Delrahim explained that antitrust compliance could be relevant to a corporation’s sentencing in at least three ways: (1) the Sentencing Guidelines provide for a three-point reduction in a corporate defendant’s culpability score if the company has an “effective” compliance program under the Guidelines; (2) a corporate compliance program may be relevant in the agency’s evaluation of an appropriate corporate fine to recommend within the Guidelines range, or, in extraordinary circumstances, whether to recommend a fine below the Guidelines range; and (3) the existence and effectiveness of a corporate compliance program is relevant to the Division’s probation recommendation.

New Guidance Document

Next, Delrahim noted that the agency has heeded the input received from a roundtable discussion on the topic, revealing that the “consensus in-house counsel view appeared to be that clear written guidance from the Division could be a useful tool in lobbying internally for increased antitrust compliance resources.” Accordingly, Delrahim stated, “For the first time in the criminal program’s history, we are issuing public written guidance to assist Division prosecutors in their evaluation of compliance programs at the charging and sentencing stages of investigations.”

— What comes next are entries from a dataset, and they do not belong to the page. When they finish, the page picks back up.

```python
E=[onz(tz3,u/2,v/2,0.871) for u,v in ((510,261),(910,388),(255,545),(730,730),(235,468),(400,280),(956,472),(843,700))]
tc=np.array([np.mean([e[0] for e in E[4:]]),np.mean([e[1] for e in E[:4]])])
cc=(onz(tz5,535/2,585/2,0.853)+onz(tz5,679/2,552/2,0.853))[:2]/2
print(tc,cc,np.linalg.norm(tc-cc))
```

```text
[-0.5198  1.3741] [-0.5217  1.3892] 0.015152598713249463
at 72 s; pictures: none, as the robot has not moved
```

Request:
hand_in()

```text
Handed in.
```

Among other things, the Justice Department’s July 2019 written guidance, “Evaluation of Corporate Compliance Programs in Criminal Antitrust Investigations,” identifies elements of an effective antitrust compliance program, including: (1) the design and comprehensiveness of the program; (2) the culture of compliance within the company; (3) responsibility for, and resources dedicated to, antitrust compliance; (4) antitrust risk assessment techniques; (5) compliance training and communication to employees; (6) monitoring and auditing techniques, including continued review, evaluation, and revision of the antitrust compliance program; (7) reporting mechanisms; (8) compliance incentives and discipline; and (9) remediation methods. For each of these elements, the guidance document “provides additional questions prosecutors may consider depending on the facts that go to the effectiveness of the antitrust compliance program in deterring and detecting criminal antitrust conduct.”